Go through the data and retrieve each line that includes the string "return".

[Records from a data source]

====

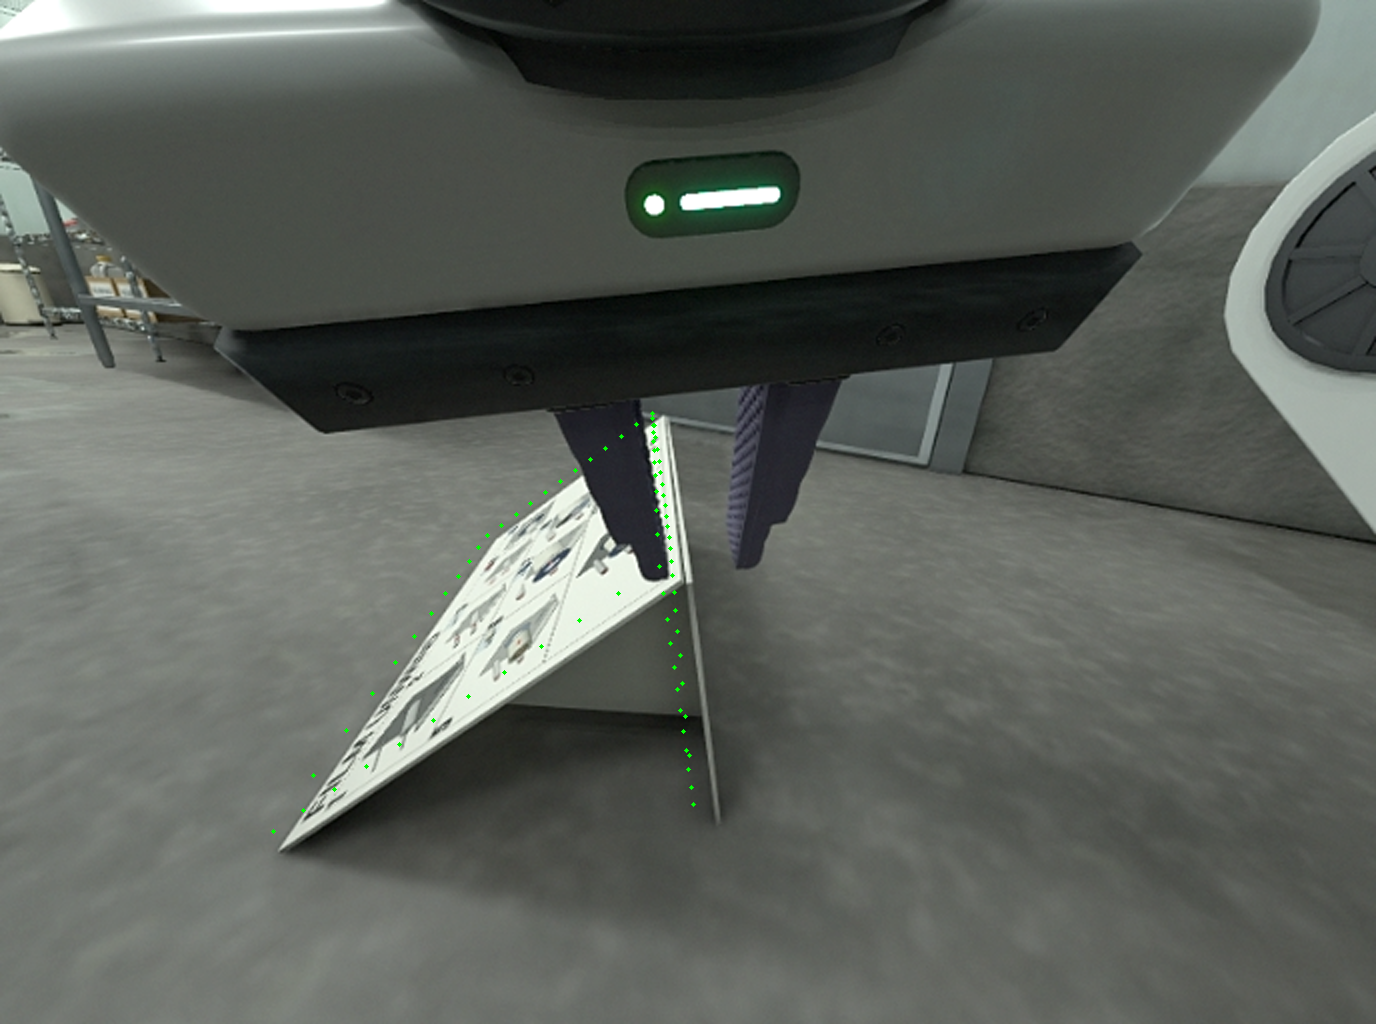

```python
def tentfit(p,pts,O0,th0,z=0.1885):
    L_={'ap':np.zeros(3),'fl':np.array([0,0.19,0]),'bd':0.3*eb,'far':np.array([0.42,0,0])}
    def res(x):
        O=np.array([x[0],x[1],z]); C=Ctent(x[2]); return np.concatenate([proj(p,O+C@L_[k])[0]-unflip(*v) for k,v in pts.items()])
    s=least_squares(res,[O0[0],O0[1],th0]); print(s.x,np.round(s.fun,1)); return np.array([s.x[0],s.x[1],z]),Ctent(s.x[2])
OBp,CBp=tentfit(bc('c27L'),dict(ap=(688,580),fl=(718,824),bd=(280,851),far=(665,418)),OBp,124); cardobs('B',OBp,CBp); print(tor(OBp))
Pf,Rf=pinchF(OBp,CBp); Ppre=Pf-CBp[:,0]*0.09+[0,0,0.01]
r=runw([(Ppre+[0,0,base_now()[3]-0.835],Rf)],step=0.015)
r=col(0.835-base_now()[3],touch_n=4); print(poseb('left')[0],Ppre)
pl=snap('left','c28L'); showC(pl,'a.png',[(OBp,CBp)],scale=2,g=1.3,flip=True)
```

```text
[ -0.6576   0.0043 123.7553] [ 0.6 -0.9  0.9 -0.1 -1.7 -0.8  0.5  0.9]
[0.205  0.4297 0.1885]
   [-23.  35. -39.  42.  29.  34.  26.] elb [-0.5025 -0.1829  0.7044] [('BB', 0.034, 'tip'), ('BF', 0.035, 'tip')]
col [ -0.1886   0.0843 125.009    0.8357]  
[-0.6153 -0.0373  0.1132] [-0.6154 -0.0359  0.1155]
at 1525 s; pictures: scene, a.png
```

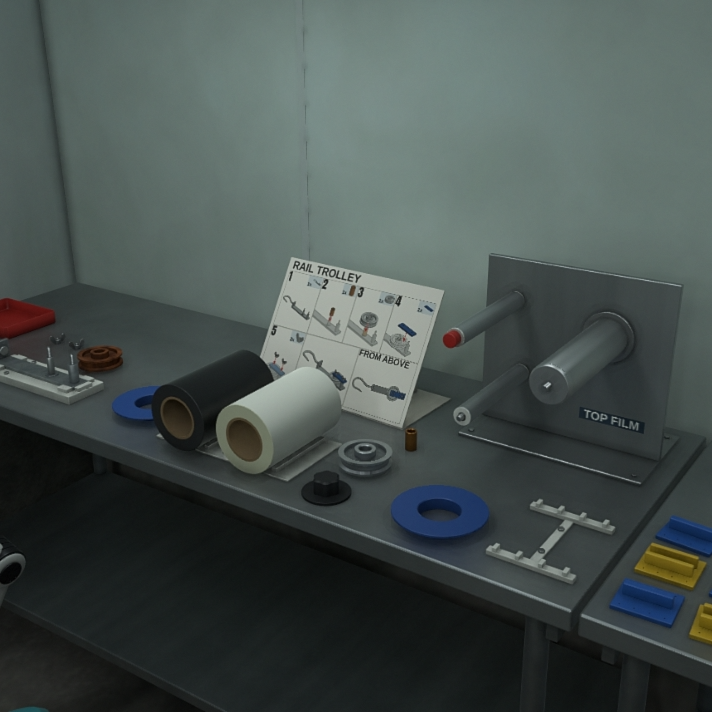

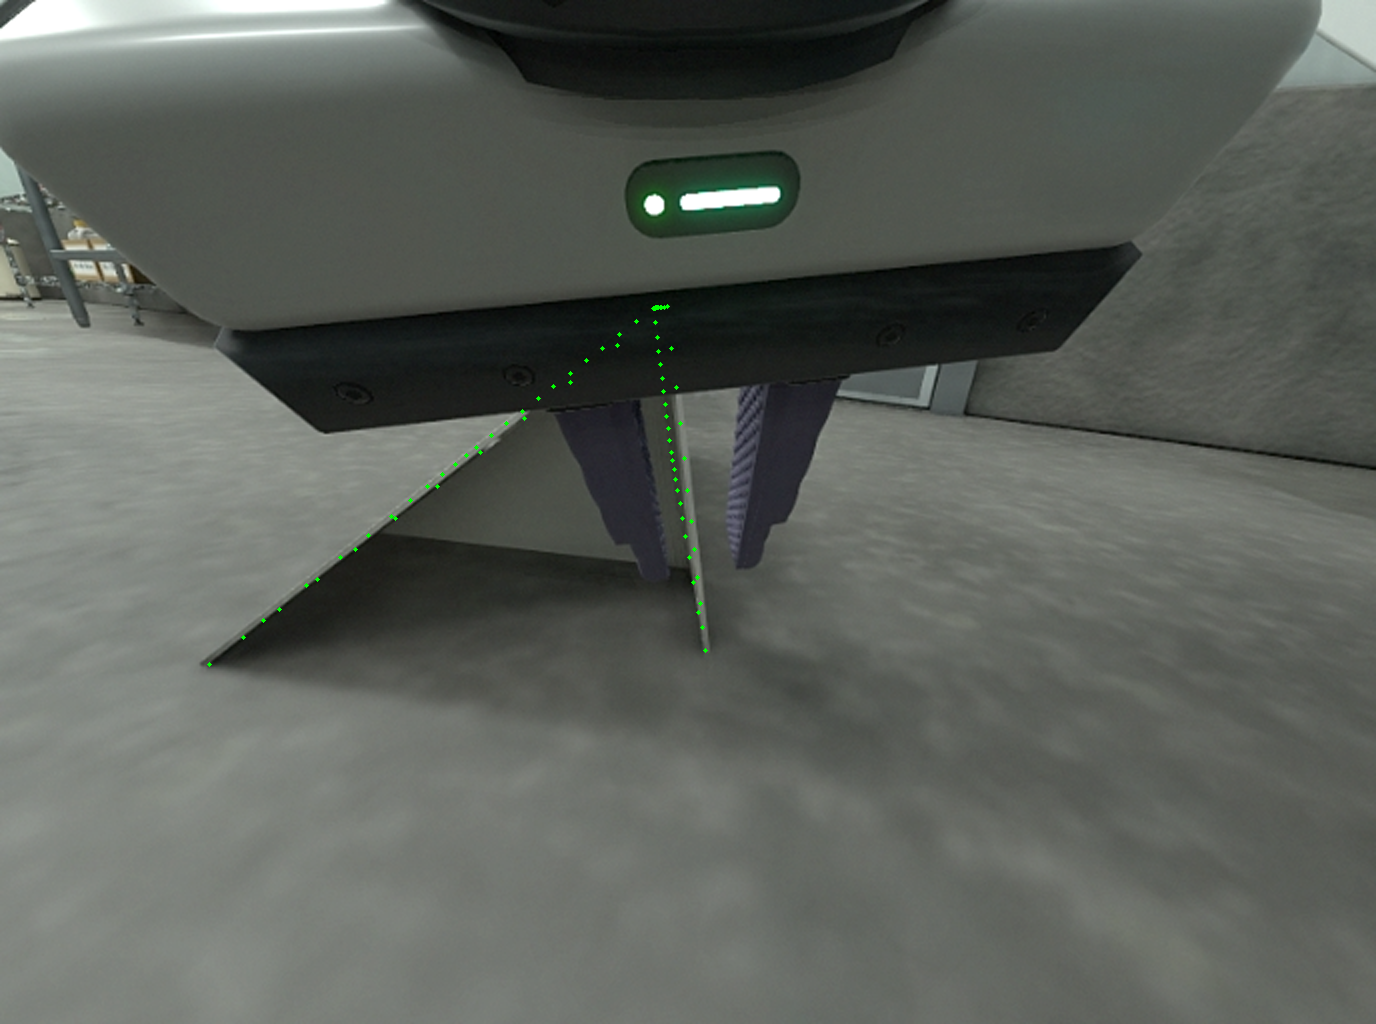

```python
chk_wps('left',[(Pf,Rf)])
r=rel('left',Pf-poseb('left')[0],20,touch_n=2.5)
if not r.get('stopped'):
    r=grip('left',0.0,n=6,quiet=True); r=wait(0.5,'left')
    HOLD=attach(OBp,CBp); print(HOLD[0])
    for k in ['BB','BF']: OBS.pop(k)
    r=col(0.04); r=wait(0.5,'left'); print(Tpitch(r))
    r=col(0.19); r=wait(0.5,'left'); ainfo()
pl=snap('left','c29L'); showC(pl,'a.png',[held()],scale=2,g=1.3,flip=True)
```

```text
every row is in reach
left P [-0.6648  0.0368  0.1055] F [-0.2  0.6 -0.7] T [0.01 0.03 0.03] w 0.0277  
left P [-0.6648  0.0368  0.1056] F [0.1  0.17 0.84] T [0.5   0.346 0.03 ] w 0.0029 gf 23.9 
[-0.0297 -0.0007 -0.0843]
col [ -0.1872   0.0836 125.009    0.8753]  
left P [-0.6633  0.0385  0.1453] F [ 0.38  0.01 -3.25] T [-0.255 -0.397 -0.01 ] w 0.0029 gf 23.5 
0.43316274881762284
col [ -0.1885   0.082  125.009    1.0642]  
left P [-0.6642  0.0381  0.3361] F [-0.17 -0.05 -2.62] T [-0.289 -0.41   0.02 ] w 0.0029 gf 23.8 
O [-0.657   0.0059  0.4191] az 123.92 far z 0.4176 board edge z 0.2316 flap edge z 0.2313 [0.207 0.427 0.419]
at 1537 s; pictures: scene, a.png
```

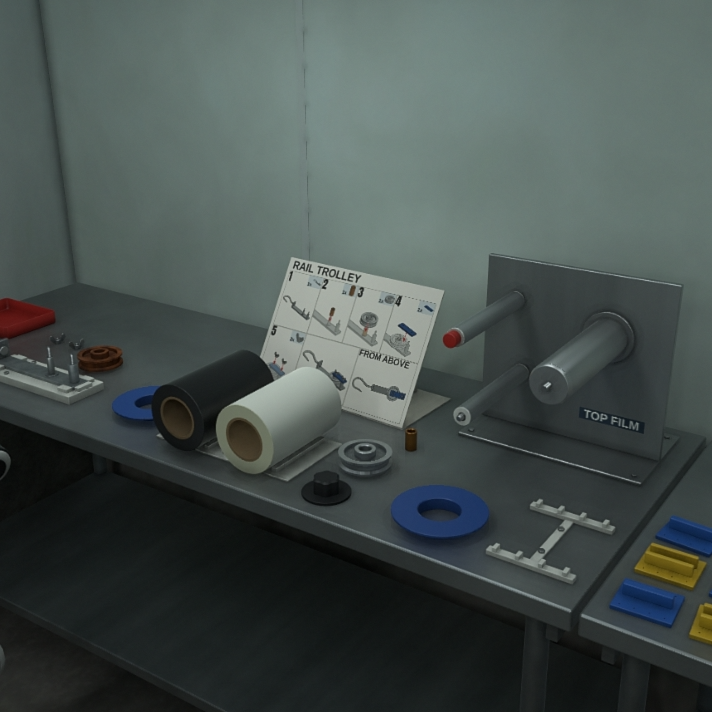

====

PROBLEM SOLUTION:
        O=np.array([x[0],x[1],z]); C=Ctent(x[2]); return np.concatenate([proj(p,O+C@L_[k])[0]-unflip(*v) for k,v in pts.items()])
    s=least_squares(res,[O0[0],O0[1],th0]); print(s.x,np.round(s.fun,1)); return np.array([s.x[0],s.x[1],z]),Ctent(s.x[2])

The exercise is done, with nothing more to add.